Now, I love mermaids. I love genuine examinations of Christlike behavior in fiction. But this whole angle of the story was undernourished and underexamined. Brother Christian and Syrena were the living embodiments of the film's biggest problem, and that is that compared to the previous films this felt like an episode in a Jack Sparrow TV show. The missionary and the mermaid felt very much like the ancilliary characters who are introduced in a single episode, with their entire arc set up and resolved in 42 minutes plus commercials.

For all that?

My final judgment is that I enjoyed it, because I would totally watch a 42 minute Captain Jack Sparrow TV show. Watching Johnny Depp "sea-turtle" his way out of trouble (and back into it) is a pure and simple joy. His first improbable escape contains a nice touch where during the set-up you see him glance at each of the distinct elements of the eventual escape, like in a video game when you enter a room with a massive puzzle and it pans across the things you'll need for the solution. I missed the significance of those glances and assumed he was just sort of taking stock of the situation in general, and then also figured he'd messed up when he got the stolen sweetroll stuck on the chandelier. When he reached the balcony pastry in hand, the purpose of the scene became apparent: yes, sometimes he actually does have a plan.

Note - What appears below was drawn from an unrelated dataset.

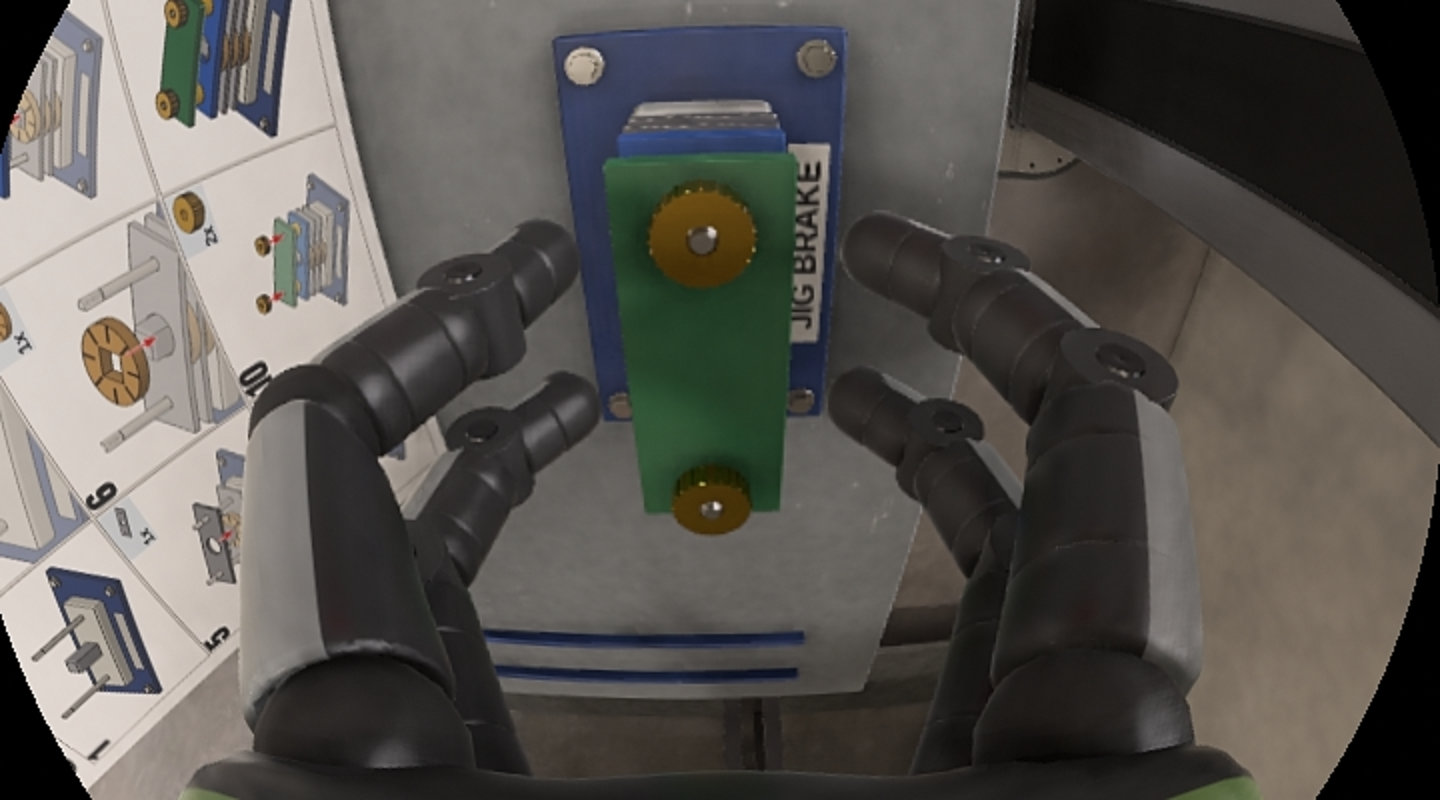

The depiction of George II will no doubt set some teeth on edge, but... eh. They knew his lineage and titles, so I believe they did the homework and realized that he wouldn't have been an Englishman speaking Englishy English with an English accent of Englishness, but someone made the decision that this detail would confuse and/or bore the audience. Actually I can imagine that Captain Jack Sparrow's (feigned?) ignorance of his identity might have started as a way of having a line to explain the Hanover dynasty that was swiftly cut... or maybe they just didn't care. Whatever, it's not like these are documentaries.

And this wasn't a bad episode of the Captain Jack Sparrow show in other regards, either. The villain? Taking a stock piratical character (Blackbeard) and dressing him up with supernatural elements is the sort of thing I imagine would be somewhat overdone on such a show, but here they did it well... actually, Blackbeard was about the only element that properly felt like he belonged in a Pirates movie. And while this was clealry a fantasy incarnation of the folklore version of Edward Teach, they hit the touchstones I was looking for. He had the burning fuses. He said "If I don't kill someone now and then, they forget who I am.", or words to that effect. He had, of course, a black beard. I'm satisfied.

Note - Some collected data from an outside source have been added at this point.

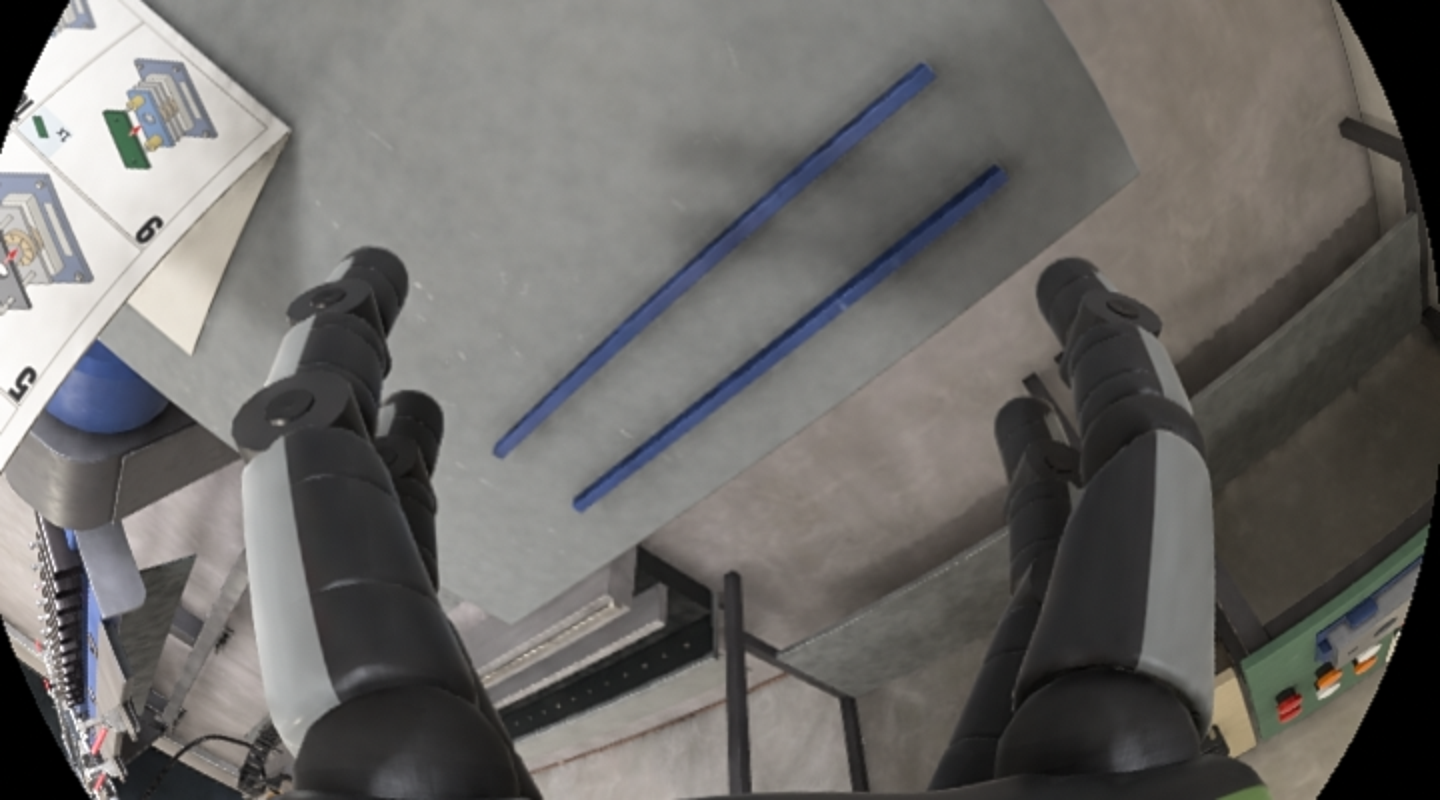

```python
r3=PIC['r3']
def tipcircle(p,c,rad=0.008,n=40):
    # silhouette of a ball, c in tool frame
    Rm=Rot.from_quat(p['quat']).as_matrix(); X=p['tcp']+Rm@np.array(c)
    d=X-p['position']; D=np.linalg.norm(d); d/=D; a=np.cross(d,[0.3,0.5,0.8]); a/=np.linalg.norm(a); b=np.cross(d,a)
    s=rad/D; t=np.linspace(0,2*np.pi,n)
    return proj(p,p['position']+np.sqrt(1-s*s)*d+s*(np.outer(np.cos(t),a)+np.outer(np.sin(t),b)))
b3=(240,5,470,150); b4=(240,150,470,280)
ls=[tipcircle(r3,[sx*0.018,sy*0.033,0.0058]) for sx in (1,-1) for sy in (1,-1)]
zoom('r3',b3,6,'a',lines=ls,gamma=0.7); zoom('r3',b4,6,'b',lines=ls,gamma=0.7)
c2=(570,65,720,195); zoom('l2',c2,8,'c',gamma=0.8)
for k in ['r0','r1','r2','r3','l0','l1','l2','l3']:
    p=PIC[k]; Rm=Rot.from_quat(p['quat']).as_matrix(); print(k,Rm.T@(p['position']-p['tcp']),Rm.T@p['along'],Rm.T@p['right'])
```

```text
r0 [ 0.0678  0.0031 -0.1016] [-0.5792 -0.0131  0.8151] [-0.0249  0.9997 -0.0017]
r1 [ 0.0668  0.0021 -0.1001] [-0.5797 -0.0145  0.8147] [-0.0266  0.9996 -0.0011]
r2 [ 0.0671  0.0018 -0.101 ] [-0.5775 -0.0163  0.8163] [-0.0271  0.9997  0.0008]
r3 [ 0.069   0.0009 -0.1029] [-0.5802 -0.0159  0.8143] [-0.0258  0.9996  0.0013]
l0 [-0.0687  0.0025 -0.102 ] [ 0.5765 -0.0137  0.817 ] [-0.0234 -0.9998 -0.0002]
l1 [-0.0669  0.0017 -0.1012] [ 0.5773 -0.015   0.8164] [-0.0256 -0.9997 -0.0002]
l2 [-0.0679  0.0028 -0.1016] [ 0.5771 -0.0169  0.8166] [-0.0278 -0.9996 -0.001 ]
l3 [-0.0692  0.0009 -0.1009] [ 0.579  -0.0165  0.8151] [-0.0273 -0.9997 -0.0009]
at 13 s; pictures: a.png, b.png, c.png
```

And this episode had mermaids! It also had a genuinely virtuous man of faith who met a monster and fell in love with each other and they saved each other a couple of times and yet he didn't realize that his faith had misguided him or that the power was in him all the time or whatever. It's not that the power wasn't in him all the time, but absolutely nothing hinged on him realizing that. In fact, according to his recitation of the moral he learned, he actually grew in faith from his travails... that didn't really come across, though, except insofar as that single line where he said he'd been lost and empty conveyed that he had been lost and empty. Really, he seemed about the same, faith-wise, when he first appeared as when he disappeared under the water with Syrena. I mean, he had been lashed to the ship's mast for who knows how long when we first saw him, and when he was let down off it he was both unafraid of Teach and talking of salvation and forgiveness. Those aren't the actions of a lost soul.

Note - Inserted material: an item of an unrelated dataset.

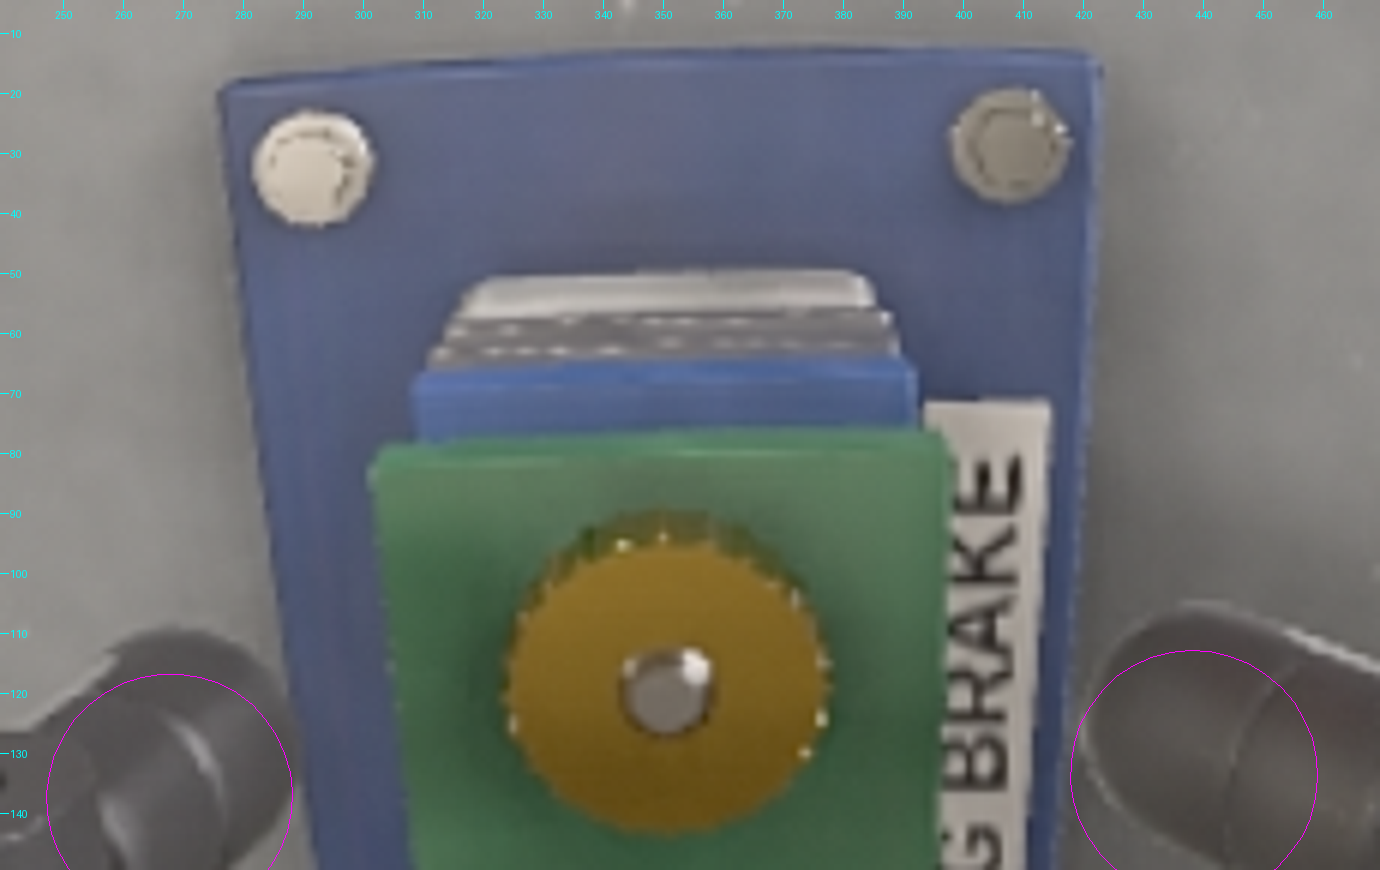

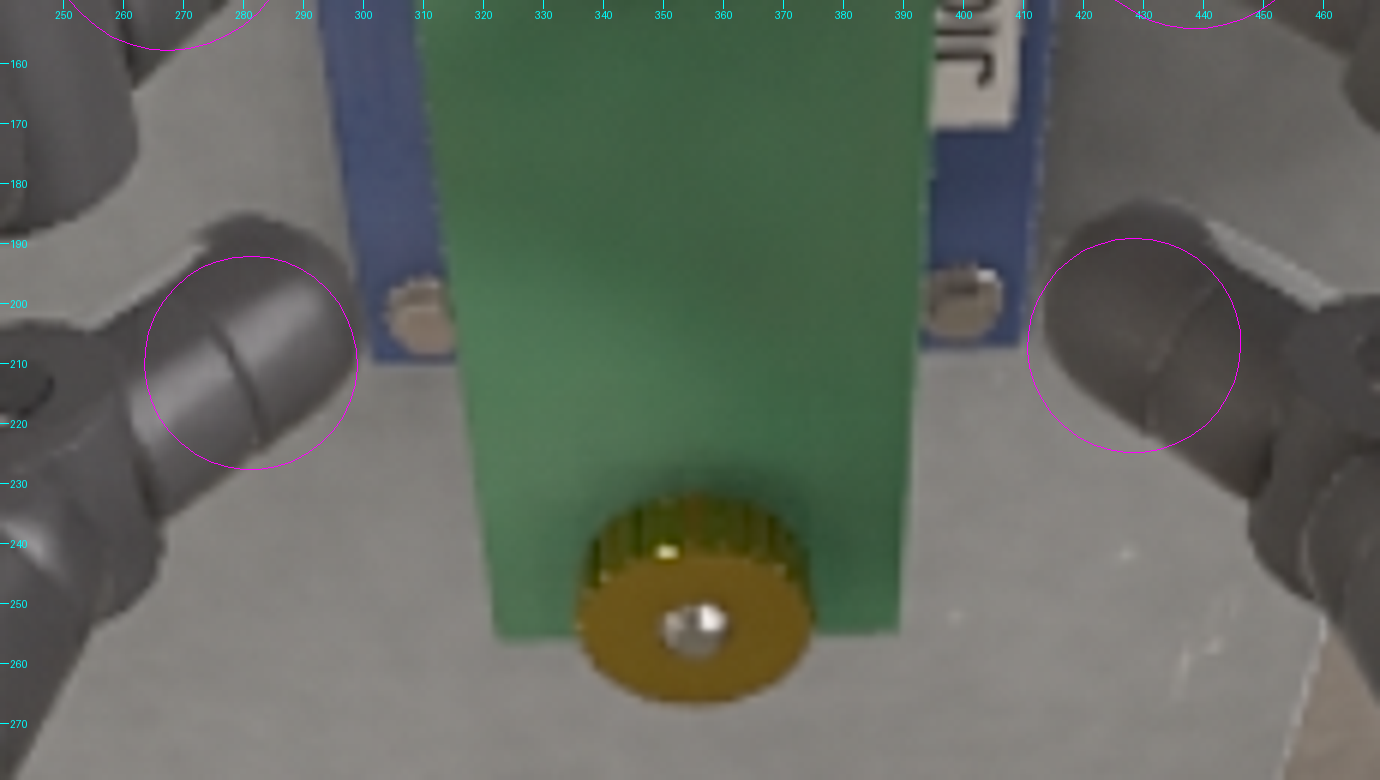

So the missionary's story was a poorly realized and badly abbreviated arc but it was still more than I expected from Disney.

(Though privately I choose to believe that Syrena was taking him under the water to mate with him and eat him at the end. I just think she was doing it with love in her heart as well as hunger.)

Anyway, final analysis: probably my least favorite movie of the series so far, but good enough that I hope for another one.